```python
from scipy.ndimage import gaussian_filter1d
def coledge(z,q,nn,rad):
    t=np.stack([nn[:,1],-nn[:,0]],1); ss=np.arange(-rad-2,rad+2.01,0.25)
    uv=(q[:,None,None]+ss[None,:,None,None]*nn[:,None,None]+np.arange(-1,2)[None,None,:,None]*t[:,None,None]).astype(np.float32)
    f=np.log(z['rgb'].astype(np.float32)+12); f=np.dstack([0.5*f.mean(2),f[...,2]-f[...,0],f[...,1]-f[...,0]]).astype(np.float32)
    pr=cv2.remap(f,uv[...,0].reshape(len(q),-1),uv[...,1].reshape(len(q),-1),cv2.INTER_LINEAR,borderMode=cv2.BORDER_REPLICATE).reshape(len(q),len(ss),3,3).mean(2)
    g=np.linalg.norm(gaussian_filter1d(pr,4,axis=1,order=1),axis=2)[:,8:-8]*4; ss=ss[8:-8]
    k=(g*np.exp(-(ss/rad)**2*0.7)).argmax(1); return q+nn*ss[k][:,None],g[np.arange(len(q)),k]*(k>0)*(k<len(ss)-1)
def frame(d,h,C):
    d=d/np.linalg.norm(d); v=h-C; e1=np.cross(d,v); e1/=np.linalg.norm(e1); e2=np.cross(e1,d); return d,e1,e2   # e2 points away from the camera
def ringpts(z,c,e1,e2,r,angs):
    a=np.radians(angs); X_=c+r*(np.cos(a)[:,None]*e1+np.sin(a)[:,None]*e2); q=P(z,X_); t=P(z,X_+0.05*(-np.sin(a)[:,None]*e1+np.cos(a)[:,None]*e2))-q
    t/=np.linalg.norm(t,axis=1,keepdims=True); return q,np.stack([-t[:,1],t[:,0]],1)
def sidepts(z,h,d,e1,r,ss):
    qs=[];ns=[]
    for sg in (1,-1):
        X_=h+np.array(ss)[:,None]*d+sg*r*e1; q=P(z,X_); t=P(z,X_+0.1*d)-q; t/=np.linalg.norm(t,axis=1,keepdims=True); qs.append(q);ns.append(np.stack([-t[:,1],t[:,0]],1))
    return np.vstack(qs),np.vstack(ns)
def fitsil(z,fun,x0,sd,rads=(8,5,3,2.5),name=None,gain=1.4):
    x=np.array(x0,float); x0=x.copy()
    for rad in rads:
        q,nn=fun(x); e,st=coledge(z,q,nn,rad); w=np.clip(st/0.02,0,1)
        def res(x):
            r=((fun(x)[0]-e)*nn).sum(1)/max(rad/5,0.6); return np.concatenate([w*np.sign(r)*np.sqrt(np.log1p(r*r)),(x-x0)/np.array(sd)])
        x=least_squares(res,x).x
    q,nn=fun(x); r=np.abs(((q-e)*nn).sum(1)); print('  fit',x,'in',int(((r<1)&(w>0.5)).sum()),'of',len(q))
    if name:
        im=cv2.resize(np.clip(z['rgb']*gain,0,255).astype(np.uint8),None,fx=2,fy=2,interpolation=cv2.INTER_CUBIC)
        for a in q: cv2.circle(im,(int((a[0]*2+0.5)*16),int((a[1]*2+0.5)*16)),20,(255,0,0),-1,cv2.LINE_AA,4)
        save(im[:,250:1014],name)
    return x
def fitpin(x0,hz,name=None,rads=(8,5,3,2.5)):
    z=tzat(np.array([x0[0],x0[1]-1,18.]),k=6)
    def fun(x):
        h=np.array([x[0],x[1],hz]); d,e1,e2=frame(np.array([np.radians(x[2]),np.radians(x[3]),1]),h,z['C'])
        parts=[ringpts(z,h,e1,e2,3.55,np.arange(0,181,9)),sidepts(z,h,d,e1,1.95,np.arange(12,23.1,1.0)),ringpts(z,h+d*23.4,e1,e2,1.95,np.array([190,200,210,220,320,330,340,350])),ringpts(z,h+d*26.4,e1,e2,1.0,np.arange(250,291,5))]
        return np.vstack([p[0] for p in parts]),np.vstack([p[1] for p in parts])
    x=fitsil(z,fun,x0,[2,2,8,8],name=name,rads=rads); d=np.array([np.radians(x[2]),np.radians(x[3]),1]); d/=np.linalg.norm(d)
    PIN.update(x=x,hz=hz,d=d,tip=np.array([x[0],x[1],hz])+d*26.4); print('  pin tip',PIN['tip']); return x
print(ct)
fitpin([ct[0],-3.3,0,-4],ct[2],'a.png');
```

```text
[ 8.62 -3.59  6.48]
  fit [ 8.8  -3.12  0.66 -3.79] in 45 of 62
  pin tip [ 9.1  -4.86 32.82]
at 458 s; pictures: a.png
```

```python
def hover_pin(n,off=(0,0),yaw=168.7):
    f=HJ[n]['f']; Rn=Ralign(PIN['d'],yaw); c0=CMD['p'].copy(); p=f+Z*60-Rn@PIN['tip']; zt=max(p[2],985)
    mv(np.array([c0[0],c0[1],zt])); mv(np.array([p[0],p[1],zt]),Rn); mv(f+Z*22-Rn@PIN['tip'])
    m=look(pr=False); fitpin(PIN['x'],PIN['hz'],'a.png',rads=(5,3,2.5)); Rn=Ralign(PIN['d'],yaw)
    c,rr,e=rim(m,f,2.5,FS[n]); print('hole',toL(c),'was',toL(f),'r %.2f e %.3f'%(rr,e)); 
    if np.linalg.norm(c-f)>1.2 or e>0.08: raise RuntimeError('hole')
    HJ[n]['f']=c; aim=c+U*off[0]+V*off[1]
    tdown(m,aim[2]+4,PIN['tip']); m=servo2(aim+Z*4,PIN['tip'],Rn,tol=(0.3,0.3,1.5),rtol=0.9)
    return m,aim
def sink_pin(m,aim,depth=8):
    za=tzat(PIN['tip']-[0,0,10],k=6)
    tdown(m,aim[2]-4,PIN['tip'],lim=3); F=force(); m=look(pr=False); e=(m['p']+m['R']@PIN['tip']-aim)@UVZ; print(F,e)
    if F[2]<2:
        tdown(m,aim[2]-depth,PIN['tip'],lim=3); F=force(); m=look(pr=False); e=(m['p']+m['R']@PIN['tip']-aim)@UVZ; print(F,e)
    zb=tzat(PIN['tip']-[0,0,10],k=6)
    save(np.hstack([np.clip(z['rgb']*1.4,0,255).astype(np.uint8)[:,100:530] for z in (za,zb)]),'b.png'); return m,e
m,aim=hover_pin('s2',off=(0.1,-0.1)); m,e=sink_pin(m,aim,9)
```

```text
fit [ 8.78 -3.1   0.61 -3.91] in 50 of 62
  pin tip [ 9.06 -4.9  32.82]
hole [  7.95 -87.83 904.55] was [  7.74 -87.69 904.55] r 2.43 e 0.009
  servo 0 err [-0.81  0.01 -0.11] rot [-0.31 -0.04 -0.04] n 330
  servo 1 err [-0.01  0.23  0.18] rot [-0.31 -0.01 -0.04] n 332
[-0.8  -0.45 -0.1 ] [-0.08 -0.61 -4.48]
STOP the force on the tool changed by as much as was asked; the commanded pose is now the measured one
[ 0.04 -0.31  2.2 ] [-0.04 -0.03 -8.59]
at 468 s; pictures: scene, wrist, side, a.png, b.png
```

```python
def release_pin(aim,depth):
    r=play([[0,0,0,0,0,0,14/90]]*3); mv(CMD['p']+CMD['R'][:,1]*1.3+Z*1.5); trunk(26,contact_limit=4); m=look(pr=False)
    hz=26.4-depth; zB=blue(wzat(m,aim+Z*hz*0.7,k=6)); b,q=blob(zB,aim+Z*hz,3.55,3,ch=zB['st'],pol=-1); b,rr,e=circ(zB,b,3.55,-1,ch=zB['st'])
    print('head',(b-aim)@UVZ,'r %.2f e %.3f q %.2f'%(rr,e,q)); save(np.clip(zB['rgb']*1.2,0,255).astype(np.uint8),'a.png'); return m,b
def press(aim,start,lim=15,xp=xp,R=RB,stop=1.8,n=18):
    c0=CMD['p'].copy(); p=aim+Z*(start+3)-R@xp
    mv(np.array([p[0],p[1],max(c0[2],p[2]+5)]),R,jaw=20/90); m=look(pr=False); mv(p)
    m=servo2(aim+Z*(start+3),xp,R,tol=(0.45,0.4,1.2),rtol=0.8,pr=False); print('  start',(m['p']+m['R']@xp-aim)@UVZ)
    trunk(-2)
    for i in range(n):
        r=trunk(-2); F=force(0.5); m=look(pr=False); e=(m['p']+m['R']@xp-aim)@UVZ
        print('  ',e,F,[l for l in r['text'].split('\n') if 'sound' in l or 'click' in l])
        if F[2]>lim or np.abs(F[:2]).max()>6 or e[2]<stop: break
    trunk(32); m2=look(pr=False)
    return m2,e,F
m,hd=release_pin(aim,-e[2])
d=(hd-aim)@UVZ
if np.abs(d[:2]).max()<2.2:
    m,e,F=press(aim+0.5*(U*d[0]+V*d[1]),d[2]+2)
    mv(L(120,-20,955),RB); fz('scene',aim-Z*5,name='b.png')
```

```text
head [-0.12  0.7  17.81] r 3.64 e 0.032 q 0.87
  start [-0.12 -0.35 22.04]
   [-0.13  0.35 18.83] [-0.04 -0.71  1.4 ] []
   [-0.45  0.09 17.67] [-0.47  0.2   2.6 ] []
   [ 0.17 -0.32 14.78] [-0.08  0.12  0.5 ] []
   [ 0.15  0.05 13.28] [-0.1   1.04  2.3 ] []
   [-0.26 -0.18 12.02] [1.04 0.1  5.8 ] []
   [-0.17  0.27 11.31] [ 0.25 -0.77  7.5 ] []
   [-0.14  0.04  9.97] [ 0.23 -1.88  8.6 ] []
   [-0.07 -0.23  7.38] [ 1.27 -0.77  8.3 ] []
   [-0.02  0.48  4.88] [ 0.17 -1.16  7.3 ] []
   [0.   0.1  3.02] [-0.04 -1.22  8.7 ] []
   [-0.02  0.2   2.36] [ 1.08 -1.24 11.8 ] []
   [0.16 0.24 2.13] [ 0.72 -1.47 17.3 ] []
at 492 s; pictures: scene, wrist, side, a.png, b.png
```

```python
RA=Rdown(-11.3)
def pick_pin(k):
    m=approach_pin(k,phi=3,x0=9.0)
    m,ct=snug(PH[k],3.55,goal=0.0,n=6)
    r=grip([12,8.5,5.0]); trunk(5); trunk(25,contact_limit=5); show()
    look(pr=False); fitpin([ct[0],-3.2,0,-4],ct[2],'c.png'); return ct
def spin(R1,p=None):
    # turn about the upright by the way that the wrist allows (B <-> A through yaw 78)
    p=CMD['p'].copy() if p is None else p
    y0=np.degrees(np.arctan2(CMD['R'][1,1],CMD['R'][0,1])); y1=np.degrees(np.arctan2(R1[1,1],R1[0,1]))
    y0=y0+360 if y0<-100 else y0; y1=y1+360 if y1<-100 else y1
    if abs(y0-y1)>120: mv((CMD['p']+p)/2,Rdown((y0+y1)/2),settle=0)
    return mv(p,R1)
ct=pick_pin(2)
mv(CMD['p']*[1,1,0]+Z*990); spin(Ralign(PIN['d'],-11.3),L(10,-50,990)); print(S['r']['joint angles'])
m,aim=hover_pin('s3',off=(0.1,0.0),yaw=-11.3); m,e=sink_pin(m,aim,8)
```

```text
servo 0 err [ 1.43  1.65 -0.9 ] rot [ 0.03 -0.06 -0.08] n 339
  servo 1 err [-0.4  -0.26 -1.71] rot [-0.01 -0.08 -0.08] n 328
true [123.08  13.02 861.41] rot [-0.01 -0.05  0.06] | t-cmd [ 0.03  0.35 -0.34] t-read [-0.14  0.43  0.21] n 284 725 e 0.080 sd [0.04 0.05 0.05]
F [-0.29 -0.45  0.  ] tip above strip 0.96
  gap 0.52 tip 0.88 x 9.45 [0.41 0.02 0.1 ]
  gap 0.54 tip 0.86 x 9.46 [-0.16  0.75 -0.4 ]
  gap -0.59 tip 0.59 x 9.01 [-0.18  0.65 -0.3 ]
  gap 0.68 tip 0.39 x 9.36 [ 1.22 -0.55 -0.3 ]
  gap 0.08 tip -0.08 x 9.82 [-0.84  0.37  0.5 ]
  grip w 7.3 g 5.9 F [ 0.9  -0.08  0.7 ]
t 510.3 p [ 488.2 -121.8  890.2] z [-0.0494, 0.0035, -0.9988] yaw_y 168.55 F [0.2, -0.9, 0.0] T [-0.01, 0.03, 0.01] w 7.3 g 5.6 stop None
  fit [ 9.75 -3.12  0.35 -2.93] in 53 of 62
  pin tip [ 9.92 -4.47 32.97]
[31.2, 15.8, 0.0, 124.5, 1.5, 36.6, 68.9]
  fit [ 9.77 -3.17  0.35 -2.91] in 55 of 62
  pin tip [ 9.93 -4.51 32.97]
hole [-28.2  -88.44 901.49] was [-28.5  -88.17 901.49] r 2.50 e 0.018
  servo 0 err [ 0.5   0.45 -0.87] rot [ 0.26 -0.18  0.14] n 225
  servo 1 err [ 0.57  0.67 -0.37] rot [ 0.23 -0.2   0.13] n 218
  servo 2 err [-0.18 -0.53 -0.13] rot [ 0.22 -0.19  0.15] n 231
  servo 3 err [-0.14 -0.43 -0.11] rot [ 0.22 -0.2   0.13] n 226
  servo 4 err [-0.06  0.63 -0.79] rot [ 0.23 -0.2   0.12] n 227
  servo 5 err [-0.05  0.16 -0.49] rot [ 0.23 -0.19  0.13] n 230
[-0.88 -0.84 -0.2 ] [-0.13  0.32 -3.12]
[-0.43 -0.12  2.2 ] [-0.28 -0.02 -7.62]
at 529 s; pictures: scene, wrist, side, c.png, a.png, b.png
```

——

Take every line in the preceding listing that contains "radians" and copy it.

    a=np.radians(angs); X_=c+r*(np.cos(a)[:,None]*e1+np.sin(a)[:,None]*e2); q=P(z,X_); t=P(z,X_+0.05*(-np.sin(a)[:,None]*e1+np.cos(a)[:,None]*e2))-q
        h=np.array([x[0],x[1],hz]); d,e1,e2=frame(np.array([np.radians(x[2]),np.radians(x[3]),1]),h,z['C'])
    x=fitsil(z,fun,x0,[2,2,8,8],name=name,rads=rads); d=np.array([np.radians(x[2]),np.radians(x[3]),1]); d/=np.linalg.norm(d)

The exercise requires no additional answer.